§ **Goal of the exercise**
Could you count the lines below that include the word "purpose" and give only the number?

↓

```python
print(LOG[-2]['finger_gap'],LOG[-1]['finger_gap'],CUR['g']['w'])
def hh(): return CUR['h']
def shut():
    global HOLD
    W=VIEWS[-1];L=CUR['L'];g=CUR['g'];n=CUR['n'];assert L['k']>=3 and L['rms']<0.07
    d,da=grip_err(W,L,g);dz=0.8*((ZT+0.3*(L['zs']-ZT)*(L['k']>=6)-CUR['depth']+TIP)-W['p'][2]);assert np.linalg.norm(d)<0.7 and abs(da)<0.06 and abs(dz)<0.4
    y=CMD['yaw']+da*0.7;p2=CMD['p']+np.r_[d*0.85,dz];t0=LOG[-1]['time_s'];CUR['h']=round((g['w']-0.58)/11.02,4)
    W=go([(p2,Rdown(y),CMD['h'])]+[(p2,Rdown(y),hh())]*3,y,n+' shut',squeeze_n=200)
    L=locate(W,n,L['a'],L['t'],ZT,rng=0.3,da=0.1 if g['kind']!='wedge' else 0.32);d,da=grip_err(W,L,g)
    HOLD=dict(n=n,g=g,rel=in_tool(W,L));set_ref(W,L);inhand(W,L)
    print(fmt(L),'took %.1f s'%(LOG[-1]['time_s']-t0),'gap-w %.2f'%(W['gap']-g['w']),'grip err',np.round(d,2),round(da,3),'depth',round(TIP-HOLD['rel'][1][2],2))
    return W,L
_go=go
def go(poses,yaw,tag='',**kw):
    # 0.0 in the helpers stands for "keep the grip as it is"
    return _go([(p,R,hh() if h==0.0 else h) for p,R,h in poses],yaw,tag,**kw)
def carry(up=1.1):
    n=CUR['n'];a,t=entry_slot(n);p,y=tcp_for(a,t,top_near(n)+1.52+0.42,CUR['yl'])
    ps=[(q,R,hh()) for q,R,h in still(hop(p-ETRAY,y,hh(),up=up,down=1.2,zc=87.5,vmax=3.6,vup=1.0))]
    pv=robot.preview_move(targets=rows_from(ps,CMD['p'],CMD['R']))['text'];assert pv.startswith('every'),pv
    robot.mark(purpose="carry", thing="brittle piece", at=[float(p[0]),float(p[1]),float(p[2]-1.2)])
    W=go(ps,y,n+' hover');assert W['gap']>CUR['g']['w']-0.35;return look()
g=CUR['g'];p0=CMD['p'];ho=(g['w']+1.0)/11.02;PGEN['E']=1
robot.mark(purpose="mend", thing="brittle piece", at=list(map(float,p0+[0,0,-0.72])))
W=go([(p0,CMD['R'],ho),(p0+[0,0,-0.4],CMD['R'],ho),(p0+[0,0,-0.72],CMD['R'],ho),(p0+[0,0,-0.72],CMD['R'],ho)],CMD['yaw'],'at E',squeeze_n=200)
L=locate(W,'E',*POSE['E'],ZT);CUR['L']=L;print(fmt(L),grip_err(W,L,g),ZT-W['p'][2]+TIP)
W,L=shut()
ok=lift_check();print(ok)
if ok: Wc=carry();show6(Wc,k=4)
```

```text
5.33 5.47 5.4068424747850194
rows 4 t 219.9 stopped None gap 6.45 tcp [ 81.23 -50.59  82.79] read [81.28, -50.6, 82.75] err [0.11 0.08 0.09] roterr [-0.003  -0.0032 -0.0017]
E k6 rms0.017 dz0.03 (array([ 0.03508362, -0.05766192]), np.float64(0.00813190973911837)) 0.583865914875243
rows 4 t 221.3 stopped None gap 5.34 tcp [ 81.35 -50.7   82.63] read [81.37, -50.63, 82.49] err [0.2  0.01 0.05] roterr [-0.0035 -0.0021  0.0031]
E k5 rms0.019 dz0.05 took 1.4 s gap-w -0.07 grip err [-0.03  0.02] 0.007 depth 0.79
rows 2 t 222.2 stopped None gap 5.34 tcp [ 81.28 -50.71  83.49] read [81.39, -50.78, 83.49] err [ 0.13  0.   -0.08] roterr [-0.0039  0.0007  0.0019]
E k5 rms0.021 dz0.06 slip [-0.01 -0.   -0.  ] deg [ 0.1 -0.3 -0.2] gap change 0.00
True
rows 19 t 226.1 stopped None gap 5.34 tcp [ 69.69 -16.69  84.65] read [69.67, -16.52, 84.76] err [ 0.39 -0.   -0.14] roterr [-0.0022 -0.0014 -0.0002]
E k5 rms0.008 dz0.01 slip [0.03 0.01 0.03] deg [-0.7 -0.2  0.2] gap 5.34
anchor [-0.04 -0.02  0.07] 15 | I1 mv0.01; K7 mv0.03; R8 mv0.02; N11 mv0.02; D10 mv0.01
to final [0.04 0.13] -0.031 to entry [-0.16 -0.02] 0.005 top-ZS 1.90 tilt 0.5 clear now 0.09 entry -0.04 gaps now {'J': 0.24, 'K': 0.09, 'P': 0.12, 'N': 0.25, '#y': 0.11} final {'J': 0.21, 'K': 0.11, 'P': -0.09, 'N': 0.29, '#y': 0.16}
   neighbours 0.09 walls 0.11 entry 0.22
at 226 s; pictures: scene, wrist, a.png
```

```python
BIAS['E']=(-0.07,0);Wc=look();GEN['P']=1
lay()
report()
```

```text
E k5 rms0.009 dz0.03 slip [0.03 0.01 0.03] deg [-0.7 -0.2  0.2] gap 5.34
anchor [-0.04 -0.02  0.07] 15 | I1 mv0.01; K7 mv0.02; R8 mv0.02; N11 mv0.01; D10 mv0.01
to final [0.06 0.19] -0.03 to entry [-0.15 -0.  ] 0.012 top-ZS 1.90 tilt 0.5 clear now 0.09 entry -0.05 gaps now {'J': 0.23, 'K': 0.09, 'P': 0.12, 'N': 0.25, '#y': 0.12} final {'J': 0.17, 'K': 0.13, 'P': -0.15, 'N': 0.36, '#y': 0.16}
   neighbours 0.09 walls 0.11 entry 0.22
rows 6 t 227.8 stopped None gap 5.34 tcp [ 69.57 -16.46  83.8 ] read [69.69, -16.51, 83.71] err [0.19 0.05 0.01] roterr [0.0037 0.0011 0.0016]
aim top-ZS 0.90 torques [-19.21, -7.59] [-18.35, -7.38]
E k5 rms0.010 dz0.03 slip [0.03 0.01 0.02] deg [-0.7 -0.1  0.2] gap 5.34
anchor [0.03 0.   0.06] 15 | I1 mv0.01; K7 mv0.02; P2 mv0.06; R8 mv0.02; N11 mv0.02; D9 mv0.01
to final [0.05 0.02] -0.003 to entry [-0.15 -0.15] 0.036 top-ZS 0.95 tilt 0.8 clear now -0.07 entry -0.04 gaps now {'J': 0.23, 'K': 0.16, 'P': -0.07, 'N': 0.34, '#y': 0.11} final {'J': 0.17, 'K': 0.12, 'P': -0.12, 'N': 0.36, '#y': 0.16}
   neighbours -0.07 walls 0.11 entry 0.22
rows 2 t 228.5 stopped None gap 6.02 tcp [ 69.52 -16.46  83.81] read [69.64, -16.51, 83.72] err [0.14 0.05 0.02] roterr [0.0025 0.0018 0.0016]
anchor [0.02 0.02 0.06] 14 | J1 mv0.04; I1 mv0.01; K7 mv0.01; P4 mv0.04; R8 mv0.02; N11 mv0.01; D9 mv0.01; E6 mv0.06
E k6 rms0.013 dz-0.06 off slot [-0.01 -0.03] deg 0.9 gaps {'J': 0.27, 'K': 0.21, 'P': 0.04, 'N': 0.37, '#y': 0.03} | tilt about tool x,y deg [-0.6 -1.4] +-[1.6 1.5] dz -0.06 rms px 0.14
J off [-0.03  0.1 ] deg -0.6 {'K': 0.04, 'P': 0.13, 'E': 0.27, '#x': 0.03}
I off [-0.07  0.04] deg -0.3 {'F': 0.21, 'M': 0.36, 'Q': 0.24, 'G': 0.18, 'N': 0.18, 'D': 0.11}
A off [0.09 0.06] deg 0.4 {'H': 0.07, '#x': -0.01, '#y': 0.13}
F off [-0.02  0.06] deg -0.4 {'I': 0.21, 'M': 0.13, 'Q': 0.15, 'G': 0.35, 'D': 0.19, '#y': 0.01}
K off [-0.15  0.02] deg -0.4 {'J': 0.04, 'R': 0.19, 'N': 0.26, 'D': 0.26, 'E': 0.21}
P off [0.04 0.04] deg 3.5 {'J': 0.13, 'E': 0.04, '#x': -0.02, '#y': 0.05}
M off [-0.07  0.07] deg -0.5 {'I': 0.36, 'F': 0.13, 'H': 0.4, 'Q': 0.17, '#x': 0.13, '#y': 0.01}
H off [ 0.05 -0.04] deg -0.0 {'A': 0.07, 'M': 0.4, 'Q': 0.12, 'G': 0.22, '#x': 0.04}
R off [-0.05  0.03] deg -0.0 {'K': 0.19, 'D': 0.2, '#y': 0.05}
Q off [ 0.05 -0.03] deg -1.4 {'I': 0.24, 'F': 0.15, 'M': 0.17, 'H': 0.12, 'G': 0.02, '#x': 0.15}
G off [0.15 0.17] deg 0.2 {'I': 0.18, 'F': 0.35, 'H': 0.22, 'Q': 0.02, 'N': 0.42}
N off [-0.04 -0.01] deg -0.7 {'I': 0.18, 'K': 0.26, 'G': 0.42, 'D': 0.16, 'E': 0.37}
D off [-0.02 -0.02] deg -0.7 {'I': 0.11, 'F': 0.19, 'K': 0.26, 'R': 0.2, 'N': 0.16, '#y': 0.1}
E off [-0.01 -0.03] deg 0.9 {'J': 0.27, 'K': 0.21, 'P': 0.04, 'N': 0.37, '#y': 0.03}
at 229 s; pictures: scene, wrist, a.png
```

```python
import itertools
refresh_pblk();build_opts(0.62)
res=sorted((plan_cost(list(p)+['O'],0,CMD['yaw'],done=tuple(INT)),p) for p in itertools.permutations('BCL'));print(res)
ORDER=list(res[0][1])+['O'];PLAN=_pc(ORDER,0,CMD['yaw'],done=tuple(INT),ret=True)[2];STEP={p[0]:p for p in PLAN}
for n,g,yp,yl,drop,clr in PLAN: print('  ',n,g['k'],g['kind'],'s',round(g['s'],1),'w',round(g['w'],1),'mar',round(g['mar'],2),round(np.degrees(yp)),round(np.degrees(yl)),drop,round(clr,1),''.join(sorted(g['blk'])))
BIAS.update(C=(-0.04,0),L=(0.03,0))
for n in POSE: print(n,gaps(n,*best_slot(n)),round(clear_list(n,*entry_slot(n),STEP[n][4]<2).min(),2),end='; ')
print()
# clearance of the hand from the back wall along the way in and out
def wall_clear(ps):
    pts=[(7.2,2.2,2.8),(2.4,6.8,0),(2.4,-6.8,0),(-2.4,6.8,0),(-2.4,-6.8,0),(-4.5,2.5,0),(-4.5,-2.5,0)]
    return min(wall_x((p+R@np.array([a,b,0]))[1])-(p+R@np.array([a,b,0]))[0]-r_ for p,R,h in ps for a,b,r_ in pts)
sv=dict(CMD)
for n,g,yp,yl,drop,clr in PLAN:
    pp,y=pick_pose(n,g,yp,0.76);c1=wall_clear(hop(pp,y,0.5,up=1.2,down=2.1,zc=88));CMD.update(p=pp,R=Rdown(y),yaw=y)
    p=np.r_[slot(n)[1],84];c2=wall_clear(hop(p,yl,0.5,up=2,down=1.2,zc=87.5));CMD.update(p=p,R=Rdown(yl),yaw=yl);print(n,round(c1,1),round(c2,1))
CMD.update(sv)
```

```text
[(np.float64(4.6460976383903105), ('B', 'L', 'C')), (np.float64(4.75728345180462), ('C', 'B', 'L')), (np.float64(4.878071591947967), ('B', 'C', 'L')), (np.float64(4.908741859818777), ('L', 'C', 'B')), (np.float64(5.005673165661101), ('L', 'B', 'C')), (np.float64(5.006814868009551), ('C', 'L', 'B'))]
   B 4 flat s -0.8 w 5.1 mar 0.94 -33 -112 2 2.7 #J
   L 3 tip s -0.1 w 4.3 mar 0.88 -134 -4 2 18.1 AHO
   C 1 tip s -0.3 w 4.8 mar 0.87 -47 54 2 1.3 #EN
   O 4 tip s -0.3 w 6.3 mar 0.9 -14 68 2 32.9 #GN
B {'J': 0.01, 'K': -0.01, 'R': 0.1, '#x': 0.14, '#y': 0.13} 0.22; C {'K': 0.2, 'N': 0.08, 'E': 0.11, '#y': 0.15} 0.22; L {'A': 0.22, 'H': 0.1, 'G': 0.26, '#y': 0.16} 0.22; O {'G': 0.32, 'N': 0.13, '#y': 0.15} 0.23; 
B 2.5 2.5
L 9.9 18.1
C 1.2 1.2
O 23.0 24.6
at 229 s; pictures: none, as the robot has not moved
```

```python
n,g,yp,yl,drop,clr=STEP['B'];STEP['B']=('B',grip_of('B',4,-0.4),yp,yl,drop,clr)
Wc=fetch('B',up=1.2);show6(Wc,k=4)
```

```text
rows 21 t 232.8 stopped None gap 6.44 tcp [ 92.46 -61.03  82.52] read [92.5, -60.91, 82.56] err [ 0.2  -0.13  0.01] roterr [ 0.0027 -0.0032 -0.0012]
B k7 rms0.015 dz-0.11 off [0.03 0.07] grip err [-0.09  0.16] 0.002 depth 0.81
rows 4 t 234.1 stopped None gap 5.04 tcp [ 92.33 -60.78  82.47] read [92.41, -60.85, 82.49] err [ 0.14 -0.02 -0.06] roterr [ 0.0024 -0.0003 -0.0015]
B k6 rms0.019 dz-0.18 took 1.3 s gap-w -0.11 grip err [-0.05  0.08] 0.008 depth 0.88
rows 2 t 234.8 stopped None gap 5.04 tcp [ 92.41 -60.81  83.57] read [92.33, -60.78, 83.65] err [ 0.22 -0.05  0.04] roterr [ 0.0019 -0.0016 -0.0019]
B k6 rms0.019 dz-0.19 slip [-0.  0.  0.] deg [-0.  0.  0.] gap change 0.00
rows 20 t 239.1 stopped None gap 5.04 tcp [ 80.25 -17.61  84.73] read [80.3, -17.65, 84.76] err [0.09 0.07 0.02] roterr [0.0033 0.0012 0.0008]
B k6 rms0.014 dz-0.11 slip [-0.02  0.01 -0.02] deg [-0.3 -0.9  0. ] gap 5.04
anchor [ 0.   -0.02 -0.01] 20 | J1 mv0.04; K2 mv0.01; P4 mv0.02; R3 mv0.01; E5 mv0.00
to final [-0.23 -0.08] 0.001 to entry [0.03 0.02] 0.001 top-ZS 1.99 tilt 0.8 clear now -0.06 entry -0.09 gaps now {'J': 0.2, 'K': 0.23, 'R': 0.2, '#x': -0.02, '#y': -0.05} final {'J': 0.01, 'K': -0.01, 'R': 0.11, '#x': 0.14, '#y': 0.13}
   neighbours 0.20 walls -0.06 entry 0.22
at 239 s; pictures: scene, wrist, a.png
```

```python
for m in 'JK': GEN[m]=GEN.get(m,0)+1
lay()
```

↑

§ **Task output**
2